My thought? I should just grab control of the room and lay into them. After all, their attitudes were awful, their behavior was awful, and they needed to be disciplined.

During this particular week, I had actually had a veteran teacher tell me he broke down crying during his class from complete frustration. These kids sitting before me, had had almost every teacher “lay into them,” at this point. So why shouldn’t I? They deserve it, right? The problem was this method had not worked for me so far. It had not served me well. The more I meditated on this fact, the more I realized, these kids did not need an attitude adjustment, it was me. As hard as it was for me to admit this, I knew it was true. It was me setting the mood and the tone in my classroom, and it began with MY attitude. The students would relax and enjoy themselves if I could.

Admittedly, my attitude was horrible. I had a decision to make. I had to find a way to get some joy, or I wasn’t going to make it through the class, let alone the rest of the day. My attitude had to change and quickly.

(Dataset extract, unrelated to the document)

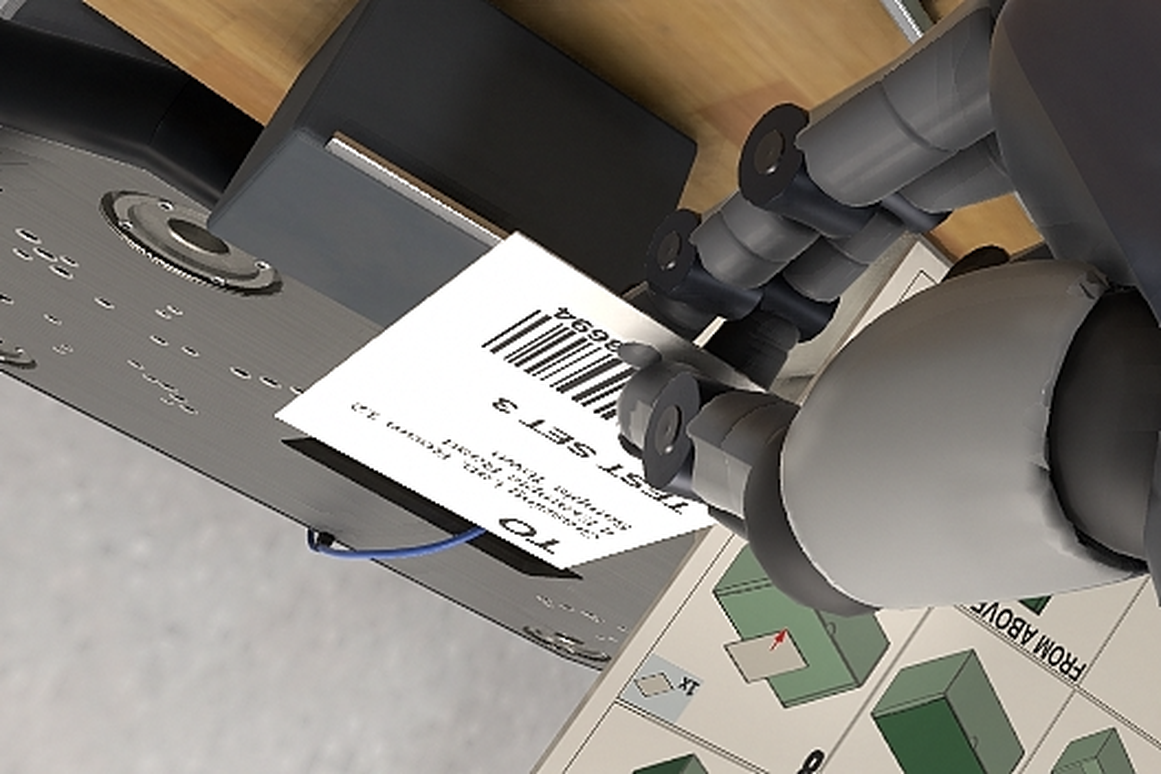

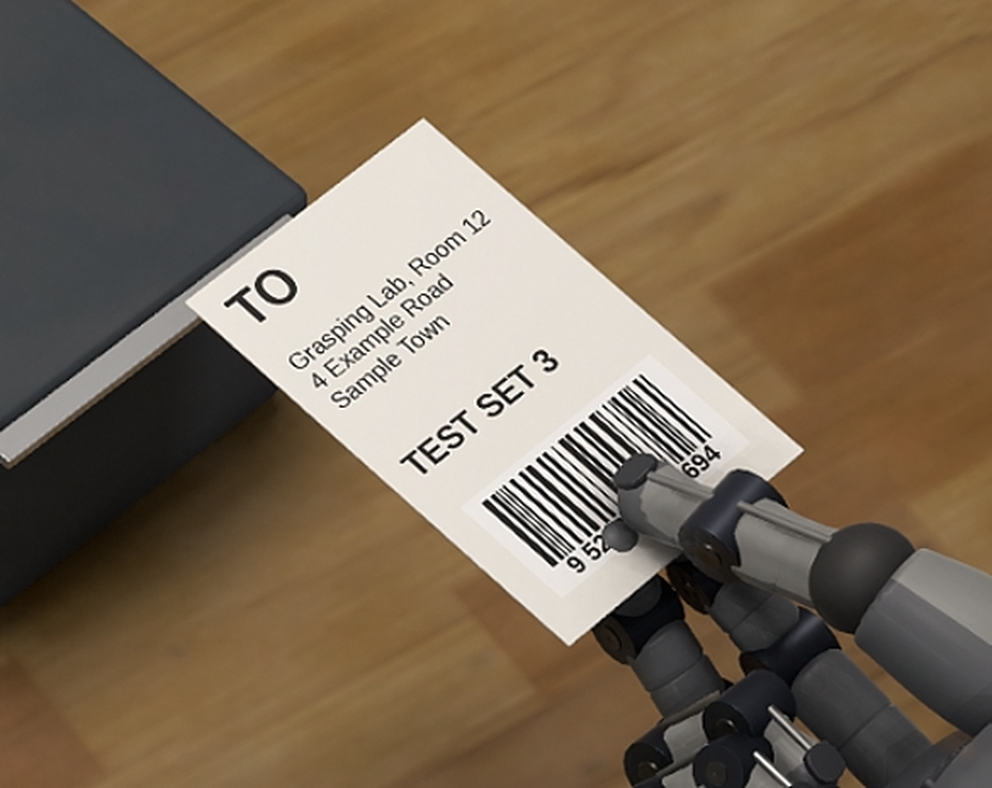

I was grasping at straws in order to do this. So, I did the first thing I could think of. I grabbed a dollar bill and told the class the first person who can make me laugh will get this dollar bill. They each took turns, one after the other telling me jokes, or doing funny and silly things. An interesting thing happened, not only did my attitude change when I set my mind to it… but the entire class had a change of attitude. No more grumbling and complaining or being defiant or disrespectful. I realized that my change of mindset was able to shift the entire room.

The other amazing lesson which came out of this was that the kids, when given the chance to take the ball and run with it, never ONCE became inappropriate with their humor in any way. The expectations had been clearly laid in my classroom and they knew them well. I didn’t need to go over my expectations with the class again. The one who needed to follow the expectations in the room WAS ME!

Going home that evening, it struck me how many teachers were so frustrated with these same students and were getting nowhere. Every one of these students saw one bad attitude after another (from their teachers). Was their behavior good? NO. Was their attitude good? NO. But it was able to be changed when my attitude changed.

No, there was no trick to this. I just had to fight for my joy and choose to change my mindset. What a thought. I had the ability to change my mindset, no matter what mindset my students had. Yes, I could have even told you this before this day, however, seeing the shift in the students on one of my most difficult days in this school year I couldn’t deny, that I had some work to do on my personal mindset and specifically my attitude. The work had to be done by ME.

Thank you for reading today’s blog! I pray you are blessed and encouraged.